Morris’s long-admired intellectual generosity was evident in his earliest work. When asked in an interview for the publication CHANCE about the idea of using baseball statistics to illustrate empirical Bayes, Morris said that he and his co-author Brad Efron “both admired Charles Stein so much for his genius and his humanity, we chose this topic, hoping we could honor him by showing that his estimator could work well with real data.”

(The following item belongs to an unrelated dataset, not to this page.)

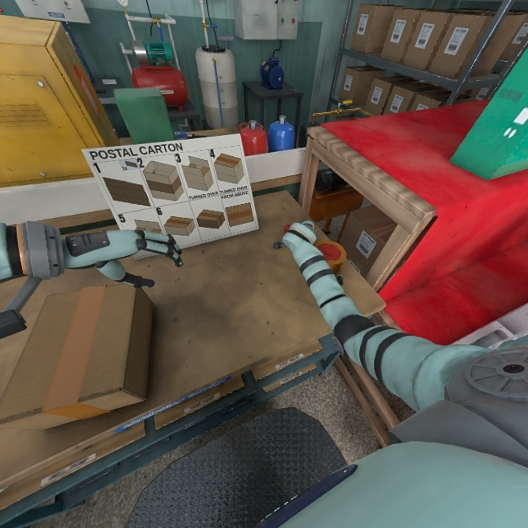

Morris and Efron did not simply stumble on the batting average data: Morris had long been a certifiable baseball statistics fan(atic). In fact, after studying aeronautical engineering at Caltech, Morris figured that, by studying statistics, he might land his dream job — statistician for one of the major league baseball teams. His love of baseball began in his youth. There were no major league baseball teams west of Kansas City so, in addition to watching minor league teams in the Pacific Coast League, Morris followed baseball through AM radio and morning box scores in newspapers. Many statisticians are baseball fans, some even dabble in baseball statistics, but Morris was not a dilettante. Two of us (David Harrington and Joseph Newhouse) spent hundreds of hours as youths playing the spinner-based game All-Star Baseball but never tailor-made disks, as Morris did. He later used multilevel modeling to assess whether Ty Cobb was truly a .400 hitter or whether he was only lucky in a few seasons. Yes, he likely was a .400 hitter, concluded Morris. At Harvard, Morris became the founding faculty advisor for the Harvard Sports Analysis Collective (HSAC), where his steady presence and generous counsel inspired students to begin careers in sports analytics. As HSAC noted on its website, “The club would not exist in its current form without his dedication, mentorship, and support.” Morris regularly attended meetings, wrote papers with student members, and advised senior theses.

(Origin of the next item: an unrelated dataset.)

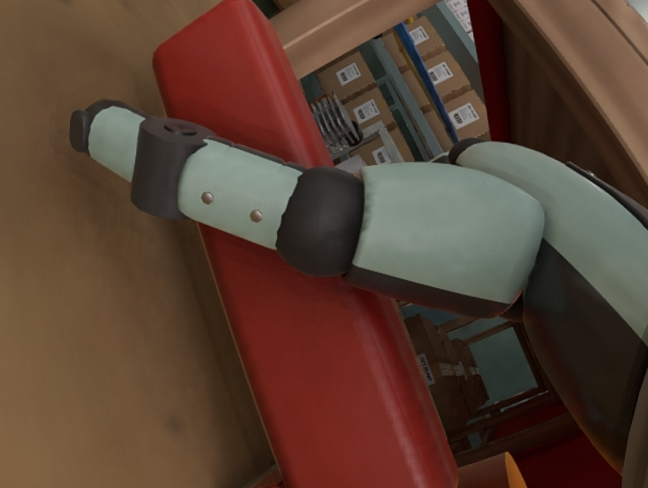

In addition to his work on empirical Bayes, Morris made important contributions to probability theory. In a paper considered a breakthrough in statistics, he showed that there are exactly six families of probability distributions that are members of the natural exponential family and have a quadratic variance function. Five were well known — Morris discovered the sixth to complete the set and derived many special properties enjoyed by these families. He made contributions to the hierarchical models widely used today in the social sciences, economics, and health care policy. As the lead statistician for RAND’s famous Health Insurance Experiment, Morris devised a new randomization scheme, the Finite Selection Model, that was more efficient than standard models and important to the study’s success.

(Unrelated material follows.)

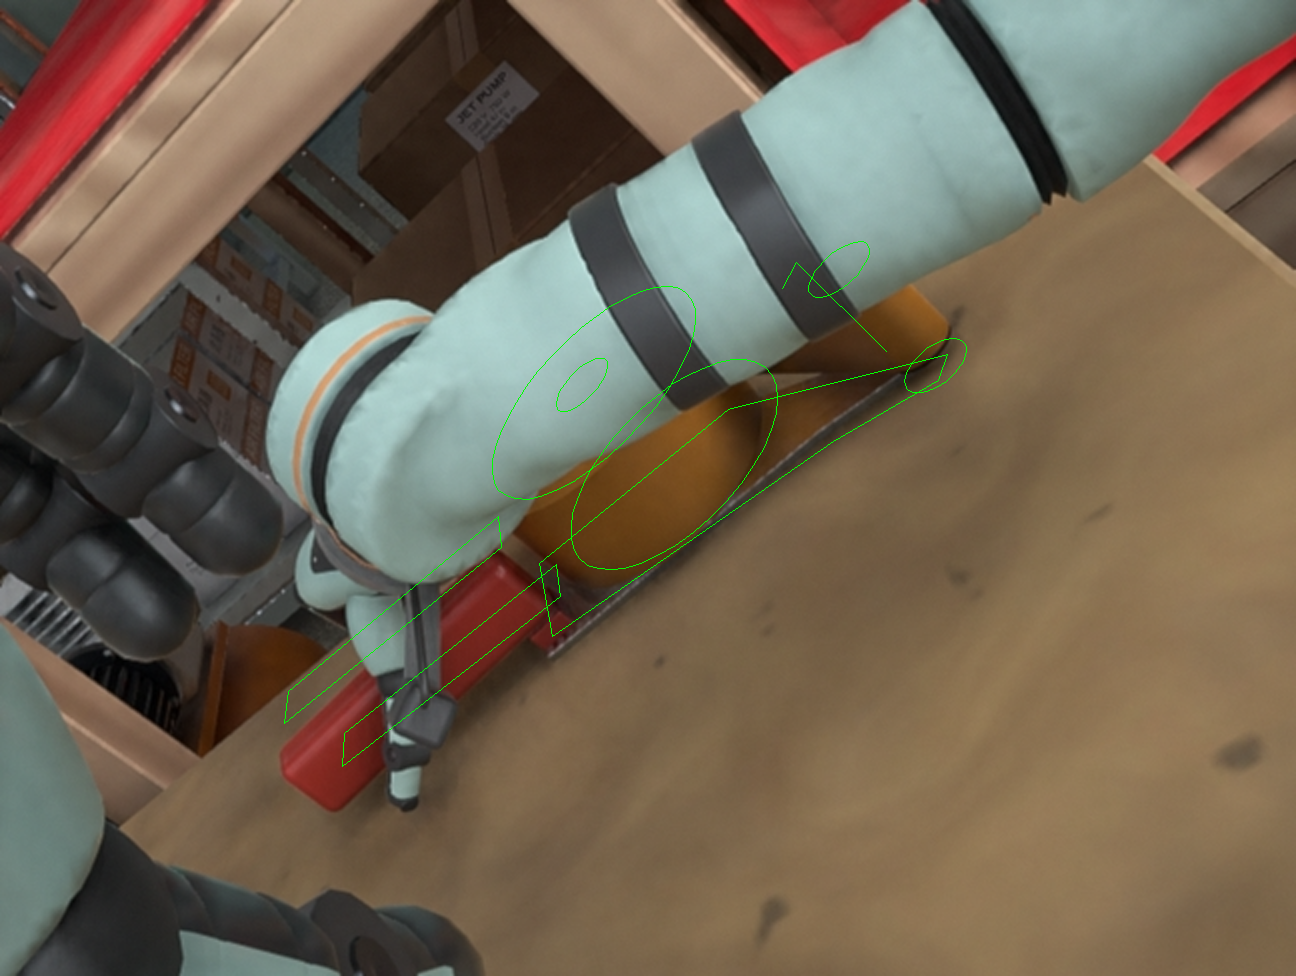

Morris held important leadership positions, most notably at Harvard where he chaired the Department of Statistics from 1994–2000, years that were not without controversy. The department was small but had internationally recognized scholars and a vibrant graduate program. The undergraduate concentration was struggling, however, and had never had more than 10 total concentrators. There were arguments within and outside the department for dropping the statistics concentration. Morris recognized the importance of statistics in shaping undergraduates’ understanding of the world beyond Harvard. Despite challenges, he believed in sustaining the concentration during tough times. Thanks to Morris’s vision, the department now boasts internationally acclaimed programs and educates many Harvard students, including approximately 200 current concentrators.
Morris was a loving father and grandfather; he is survived by his three children and five grandchildren. He is sorely missed by family, friends, and colleagues.